Xamiatus ilara

Scientific classification
- Kingdom: Animalia
- Phylum: Arthropoda
- Subphylum: Chelicerata
- Class: Arachnida
- Order: Araneae
- Infraorder: Mygalomorphae
- Family: Microstigmatidae
- Genus: Xamiatus
- Species: X. ilara
- Binomial name: Xamiatus ilara Raven, 1982

= Xamiatus ilara =

- Genus: Xamiatus
- Species: ilara
- Authority: Raven, 1982

Species of spider

Xamiatus ilara is a species of mygalomorph spider in the Microstigmatidae family. It is endemic to Australia. It was described in 1982 by Australian arachnologist Robert Raven.

==Description==
These large spiders have a carapace length of about 14 mm and a total length of up to 90 mm. Colouration of the carapace, chelicerae and legs is mainly reddish-brown, with a grey-black abdomen.

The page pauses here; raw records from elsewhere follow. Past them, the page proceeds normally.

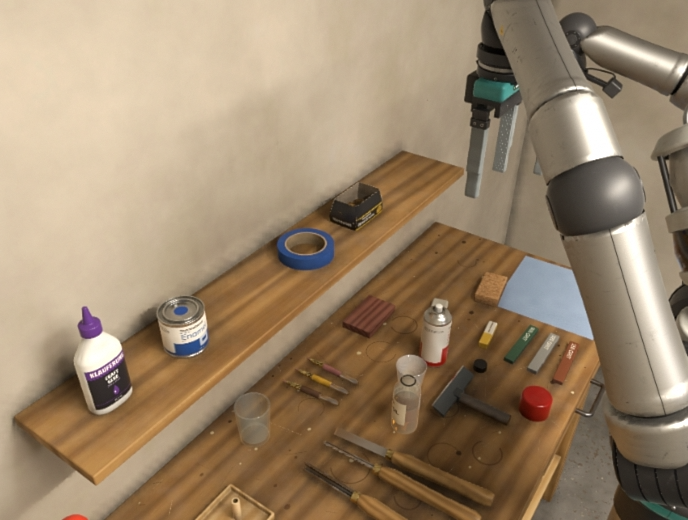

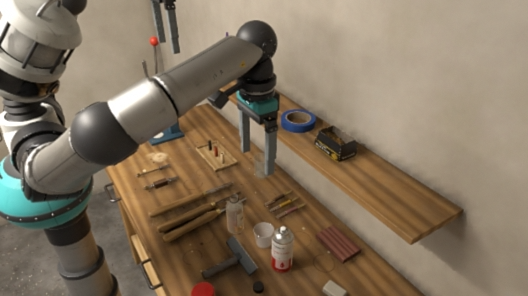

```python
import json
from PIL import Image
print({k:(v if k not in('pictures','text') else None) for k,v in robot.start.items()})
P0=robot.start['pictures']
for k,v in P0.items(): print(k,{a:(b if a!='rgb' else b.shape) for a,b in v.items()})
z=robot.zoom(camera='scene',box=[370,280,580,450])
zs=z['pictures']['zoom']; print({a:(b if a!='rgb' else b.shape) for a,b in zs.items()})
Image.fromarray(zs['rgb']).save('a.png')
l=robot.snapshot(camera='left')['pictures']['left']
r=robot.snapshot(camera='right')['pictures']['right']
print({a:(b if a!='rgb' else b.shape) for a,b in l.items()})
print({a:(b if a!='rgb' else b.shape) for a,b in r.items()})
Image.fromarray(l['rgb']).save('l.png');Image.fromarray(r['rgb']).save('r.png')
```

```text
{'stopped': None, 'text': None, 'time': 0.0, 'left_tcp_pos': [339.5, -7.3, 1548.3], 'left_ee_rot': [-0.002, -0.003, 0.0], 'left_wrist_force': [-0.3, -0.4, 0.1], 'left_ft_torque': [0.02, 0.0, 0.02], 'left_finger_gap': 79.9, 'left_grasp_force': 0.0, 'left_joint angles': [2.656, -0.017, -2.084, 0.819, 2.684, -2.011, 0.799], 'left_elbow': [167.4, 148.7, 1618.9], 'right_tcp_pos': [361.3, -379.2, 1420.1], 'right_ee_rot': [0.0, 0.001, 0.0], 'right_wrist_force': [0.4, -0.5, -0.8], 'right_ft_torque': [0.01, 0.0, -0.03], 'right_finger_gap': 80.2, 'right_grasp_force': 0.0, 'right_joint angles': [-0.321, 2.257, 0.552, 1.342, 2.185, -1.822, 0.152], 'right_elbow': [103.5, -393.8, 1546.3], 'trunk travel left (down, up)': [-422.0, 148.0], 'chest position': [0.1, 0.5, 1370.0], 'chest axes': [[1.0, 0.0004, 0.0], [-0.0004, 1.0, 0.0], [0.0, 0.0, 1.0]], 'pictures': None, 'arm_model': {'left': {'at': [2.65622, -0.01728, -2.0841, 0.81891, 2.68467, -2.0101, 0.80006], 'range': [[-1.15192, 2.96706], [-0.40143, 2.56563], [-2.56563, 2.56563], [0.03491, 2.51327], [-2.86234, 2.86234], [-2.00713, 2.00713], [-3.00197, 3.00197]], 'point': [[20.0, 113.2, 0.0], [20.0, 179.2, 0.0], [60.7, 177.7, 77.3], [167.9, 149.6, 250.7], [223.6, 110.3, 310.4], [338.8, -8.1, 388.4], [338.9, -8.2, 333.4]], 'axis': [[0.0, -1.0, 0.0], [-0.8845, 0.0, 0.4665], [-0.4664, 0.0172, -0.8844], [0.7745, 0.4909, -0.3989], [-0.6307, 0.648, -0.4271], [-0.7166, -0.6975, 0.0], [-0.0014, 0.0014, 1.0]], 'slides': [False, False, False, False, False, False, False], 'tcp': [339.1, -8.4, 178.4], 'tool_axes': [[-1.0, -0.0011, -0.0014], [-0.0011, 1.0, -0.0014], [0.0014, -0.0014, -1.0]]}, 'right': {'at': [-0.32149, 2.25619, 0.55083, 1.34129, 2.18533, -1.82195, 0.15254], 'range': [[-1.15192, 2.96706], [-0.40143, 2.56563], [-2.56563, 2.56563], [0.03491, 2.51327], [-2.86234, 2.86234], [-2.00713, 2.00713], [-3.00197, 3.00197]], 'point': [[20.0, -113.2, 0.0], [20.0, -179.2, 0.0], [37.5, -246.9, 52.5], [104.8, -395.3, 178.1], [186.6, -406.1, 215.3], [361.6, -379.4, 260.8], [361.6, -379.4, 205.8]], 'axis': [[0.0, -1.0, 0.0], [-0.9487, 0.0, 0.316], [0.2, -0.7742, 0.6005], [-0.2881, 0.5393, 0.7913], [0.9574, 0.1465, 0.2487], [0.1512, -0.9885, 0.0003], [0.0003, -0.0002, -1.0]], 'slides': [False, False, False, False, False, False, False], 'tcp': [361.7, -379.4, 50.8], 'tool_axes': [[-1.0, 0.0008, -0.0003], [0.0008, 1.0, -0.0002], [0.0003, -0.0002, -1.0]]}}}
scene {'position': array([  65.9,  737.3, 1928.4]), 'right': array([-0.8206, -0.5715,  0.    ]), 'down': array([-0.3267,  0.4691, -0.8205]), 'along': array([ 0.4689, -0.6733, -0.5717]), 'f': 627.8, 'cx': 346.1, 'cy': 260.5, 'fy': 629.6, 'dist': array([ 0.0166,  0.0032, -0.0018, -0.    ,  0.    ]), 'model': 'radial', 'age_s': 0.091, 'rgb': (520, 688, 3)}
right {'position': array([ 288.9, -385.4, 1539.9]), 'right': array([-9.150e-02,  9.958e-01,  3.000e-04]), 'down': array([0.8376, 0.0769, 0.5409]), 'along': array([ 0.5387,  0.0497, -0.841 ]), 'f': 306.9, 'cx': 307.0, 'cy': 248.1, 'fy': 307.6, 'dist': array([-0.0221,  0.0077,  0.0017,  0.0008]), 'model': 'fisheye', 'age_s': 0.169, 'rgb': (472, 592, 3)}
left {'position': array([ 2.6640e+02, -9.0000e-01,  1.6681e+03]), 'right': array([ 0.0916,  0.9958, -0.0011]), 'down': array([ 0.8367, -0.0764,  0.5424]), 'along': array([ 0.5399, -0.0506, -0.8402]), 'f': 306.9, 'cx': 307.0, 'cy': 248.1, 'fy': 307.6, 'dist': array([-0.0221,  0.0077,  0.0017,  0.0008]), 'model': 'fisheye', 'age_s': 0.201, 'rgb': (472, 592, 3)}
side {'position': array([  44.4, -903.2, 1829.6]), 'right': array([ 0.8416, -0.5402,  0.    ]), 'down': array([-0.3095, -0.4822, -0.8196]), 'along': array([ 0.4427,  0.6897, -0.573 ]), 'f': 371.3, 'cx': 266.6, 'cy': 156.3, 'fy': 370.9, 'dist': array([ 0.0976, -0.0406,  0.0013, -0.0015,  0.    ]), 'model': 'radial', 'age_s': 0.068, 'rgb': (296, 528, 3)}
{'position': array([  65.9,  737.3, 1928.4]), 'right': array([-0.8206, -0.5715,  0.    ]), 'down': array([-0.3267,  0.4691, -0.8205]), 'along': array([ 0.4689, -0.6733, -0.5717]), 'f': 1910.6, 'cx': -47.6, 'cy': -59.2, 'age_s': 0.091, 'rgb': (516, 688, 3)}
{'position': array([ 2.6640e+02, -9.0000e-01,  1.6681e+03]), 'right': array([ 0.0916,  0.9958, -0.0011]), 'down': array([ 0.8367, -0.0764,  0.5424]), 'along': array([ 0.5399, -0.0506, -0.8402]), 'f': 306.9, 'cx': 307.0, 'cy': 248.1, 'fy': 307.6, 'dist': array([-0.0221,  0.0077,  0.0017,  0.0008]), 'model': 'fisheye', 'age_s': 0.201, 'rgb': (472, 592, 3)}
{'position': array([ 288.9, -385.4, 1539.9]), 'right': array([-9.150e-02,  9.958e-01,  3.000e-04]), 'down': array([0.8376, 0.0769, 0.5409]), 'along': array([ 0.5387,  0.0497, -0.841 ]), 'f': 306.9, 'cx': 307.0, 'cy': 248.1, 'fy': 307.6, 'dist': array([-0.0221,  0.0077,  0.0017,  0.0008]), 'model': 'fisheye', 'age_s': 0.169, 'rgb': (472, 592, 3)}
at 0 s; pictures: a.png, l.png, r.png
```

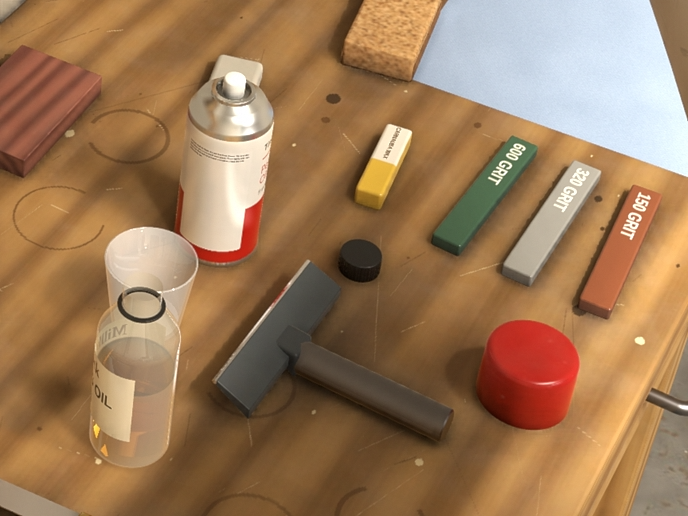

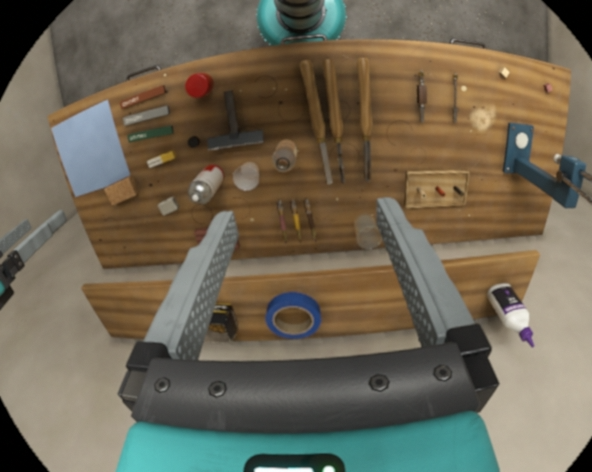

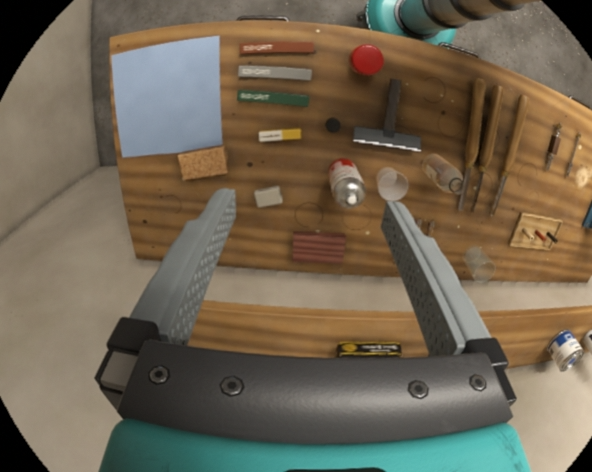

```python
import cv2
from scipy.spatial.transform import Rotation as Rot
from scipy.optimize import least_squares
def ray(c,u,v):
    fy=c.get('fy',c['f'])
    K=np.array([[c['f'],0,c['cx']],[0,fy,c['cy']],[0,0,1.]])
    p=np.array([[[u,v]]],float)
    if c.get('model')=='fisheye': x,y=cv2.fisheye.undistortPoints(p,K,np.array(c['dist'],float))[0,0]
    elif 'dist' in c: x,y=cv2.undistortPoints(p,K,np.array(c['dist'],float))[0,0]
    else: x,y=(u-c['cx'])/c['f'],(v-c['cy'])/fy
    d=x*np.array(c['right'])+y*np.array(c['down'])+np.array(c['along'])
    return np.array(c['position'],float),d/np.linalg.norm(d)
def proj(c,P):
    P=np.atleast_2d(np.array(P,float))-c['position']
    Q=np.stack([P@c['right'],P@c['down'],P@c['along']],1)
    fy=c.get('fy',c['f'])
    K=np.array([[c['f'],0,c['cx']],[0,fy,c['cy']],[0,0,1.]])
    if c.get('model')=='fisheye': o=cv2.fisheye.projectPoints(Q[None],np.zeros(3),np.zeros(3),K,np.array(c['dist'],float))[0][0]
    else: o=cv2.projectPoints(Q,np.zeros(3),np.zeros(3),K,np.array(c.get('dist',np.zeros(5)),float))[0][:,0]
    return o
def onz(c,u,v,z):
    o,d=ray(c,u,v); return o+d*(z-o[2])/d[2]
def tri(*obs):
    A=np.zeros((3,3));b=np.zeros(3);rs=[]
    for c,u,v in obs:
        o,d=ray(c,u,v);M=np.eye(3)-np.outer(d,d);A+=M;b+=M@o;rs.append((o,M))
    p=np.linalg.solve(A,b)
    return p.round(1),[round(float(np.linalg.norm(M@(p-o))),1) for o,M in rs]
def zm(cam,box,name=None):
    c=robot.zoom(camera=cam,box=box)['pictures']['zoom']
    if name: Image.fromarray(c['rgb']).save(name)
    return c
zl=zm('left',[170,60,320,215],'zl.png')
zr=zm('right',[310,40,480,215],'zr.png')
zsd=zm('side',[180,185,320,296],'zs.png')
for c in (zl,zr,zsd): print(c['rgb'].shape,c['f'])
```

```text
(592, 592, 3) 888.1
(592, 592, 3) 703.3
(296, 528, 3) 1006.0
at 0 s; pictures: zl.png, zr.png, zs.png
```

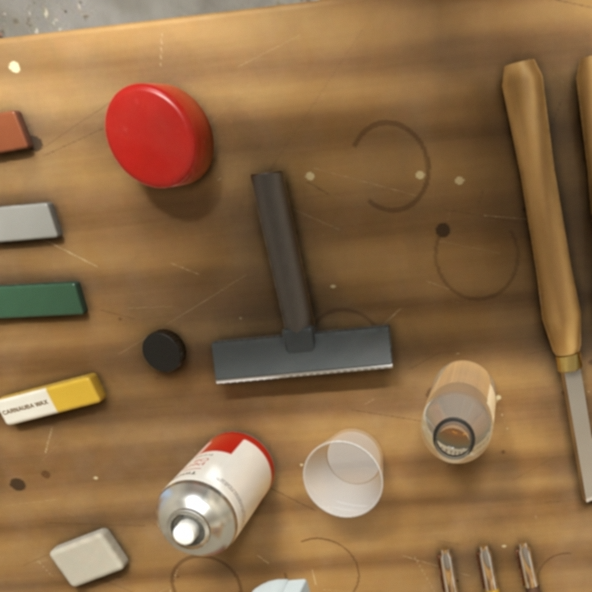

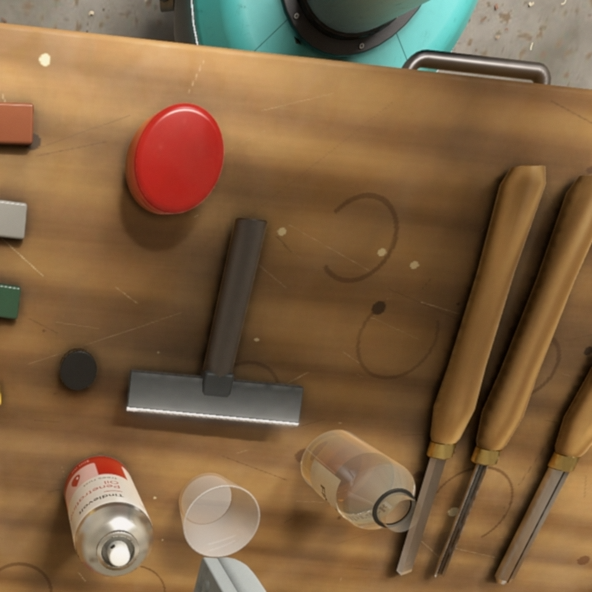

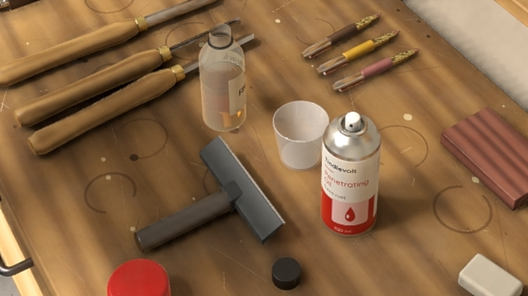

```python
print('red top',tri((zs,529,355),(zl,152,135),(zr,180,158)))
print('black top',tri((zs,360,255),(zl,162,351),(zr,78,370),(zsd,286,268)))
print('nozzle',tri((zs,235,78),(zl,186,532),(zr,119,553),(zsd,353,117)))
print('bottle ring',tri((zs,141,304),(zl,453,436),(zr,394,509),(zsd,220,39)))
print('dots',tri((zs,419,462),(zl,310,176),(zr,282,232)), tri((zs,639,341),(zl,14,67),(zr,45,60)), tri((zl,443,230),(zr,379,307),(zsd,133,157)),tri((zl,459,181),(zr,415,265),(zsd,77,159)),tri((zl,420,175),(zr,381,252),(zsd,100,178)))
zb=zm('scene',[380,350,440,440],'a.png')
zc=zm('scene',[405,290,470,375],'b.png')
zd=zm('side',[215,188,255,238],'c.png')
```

==Distribution and habitat==
The species occurs in Central Queensland. The type, and only known, locality is open forest dominated by Casuarina, on the Blackdown Tableland west of Rockhampton.

==Behaviour==
The spiders are terrestrial predators. They construct slanting burrows about 40 cm long in sandy or compact red soils.